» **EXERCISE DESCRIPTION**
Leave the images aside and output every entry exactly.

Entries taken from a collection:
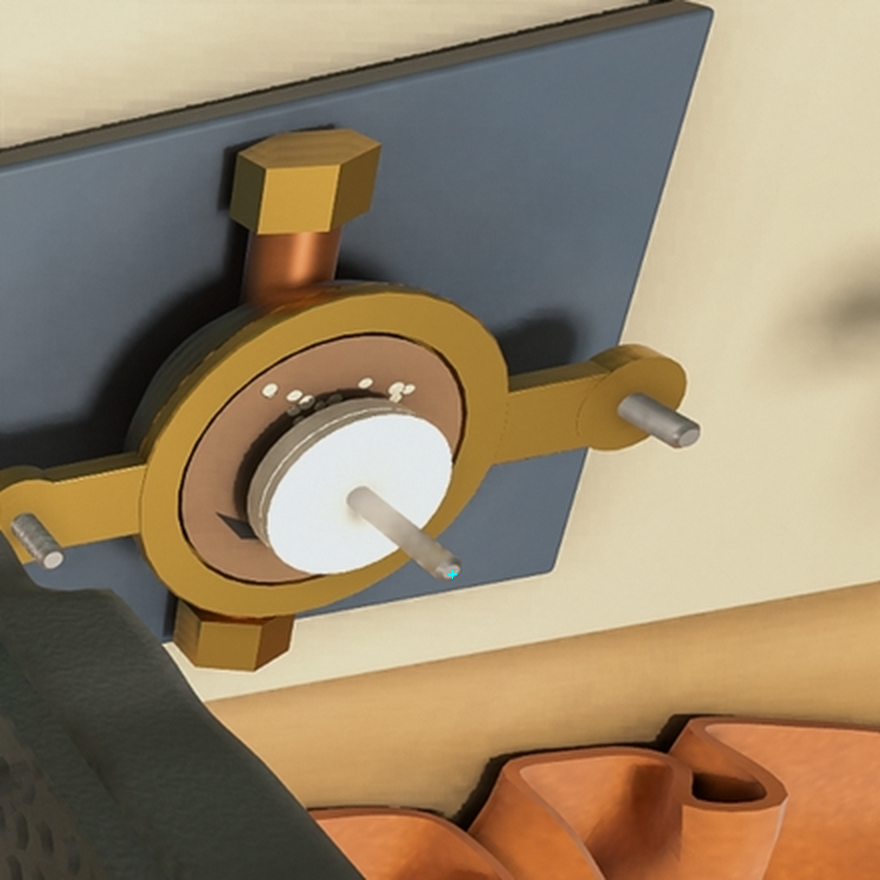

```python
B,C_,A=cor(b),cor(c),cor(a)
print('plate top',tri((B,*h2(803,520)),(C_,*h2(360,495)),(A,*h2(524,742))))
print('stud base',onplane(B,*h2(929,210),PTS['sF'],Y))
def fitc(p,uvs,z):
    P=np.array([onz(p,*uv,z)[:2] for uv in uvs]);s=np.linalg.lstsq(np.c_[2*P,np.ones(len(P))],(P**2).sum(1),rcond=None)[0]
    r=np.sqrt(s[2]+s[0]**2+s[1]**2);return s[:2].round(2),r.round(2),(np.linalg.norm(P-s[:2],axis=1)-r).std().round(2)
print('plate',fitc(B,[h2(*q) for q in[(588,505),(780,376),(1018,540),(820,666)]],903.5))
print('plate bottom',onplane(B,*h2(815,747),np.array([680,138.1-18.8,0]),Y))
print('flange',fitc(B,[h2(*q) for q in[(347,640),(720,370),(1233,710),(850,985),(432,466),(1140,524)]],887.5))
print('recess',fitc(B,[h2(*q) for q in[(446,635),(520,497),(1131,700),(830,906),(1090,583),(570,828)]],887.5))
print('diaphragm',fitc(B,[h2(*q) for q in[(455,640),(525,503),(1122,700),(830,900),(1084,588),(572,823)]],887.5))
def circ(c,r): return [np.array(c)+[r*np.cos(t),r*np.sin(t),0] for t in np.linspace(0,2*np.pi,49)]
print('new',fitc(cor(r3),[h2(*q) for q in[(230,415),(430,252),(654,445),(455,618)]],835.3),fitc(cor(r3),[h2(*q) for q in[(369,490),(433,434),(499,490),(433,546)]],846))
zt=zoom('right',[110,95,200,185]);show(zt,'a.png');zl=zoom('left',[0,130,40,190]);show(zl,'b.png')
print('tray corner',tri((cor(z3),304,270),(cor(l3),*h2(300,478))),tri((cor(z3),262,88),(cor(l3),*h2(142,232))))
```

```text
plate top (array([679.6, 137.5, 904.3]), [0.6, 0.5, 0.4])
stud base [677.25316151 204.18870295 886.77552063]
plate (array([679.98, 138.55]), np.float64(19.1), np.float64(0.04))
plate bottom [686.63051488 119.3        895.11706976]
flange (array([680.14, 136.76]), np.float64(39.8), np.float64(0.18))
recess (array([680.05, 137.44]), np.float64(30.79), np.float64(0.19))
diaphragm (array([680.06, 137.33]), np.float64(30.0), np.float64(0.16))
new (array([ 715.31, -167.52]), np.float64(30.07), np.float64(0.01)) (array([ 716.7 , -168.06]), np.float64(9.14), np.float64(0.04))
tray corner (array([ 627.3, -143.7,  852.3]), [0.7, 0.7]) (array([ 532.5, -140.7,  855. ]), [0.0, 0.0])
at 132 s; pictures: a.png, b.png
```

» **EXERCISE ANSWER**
```python
B,C_,A=cor(b),cor(c),cor(a)
print('plate top',tri((B,*h2(803,520)),(C_,*h2(360,495)),(A,*h2(524,742))))
print('stud base',onplane(B,*h2(929,210),PTS['sF'],Y))
def fitc(p,uvs,z):
    P=np.array([onz(p,*uv,z)[:2] for uv in uvs]);s=np.linalg.lstsq(np.c_[2*P,np.ones(len(P))],(P**2).sum(1),rcond=None)[0]
    r=np.sqrt(s[2]+s[0]**2+s[1]**2);return s[:2].round(2),r.round(2),(np.linalg.norm(P-s[:2],axis=1)-r).std().round(2)
print('plate',fitc(B,[h2(*q) for q in[(588,505),(780,376),(1018,540),(820,666)]],903.5))
print('plate bottom',onplane(B,*h2(815,747),np.array([680,138.1-18.8,0]),Y))
print('flange',fitc(B,[h2(*q) for q in[(347,640),(720,370),(1233,710),(850,985),(432,466),(1140,524)]],887.5))
print('recess',fitc(B,[h2(*q) for q in[(446,635),(520,497),(1131,700),(830,906),(1090,583),(570,828)]],887.5))
print('diaphragm',fitc(B,[h2(*q) for q in[(455,640),(525,503),(1122,700),(830,900),(1084,588),(572,823)]],887.5))
def circ(c,r): return [np.array(c)+[r*np.cos(t),r*np.sin(t),0] for t in np.linspace(0,2*np.pi,49)]
print('new',fitc(cor(r3),[h2(*q) for q in[(230,415),(430,252),(654,445),(455,618)]],835.3),fitc(cor(r3),[h2(*q) for q in[(369,490),(433,434),(499,490),(433,546)]],846))
zt=zoom('right',[110,95,200,185]);show(zt,'a.png');zl=zoom('left',[0,130,40,190]);show(zl,'b.png')
print('tray corner',tri((cor(z3),304,270),(cor(l3),*h2(300,478))),tri((cor(z3),262,88),(cor(l3),*h2(142,232))))
```

```text
plate top (array([679.6, 137.5, 904.3]), [0.6, 0.5, 0.4])
stud base [677.25316151 204.18870295 886.77552063]
plate (array([679.98, 138.55]), np.float64(19.1), np.float64(0.04))
plate bottom [686.63051488 119.3        895.11706976]
flange (array([680.14, 136.76]), np.float64(39.8), np.float64(0.18))
recess (array([680.05, 137.44]), np.float64(30.79), np.float64(0.19))
diaphragm (array([680.06, 137.33]), np.float64(30.0), np.float64(0.16))
new (array([ 715.31, -167.52]), np.float64(30.07), np.float64(0.01)) (array([ 716.7 , -168.06]), np.float64(9.14), np.float64(0.04))
tray corner (array([ 627.3, -143.7,  852.3]), [0.7, 0.7]) (array([ 532.5, -140.7,  855. ]), [0.0, 0.0])
at 132 s; pictures: a.png, b.png
```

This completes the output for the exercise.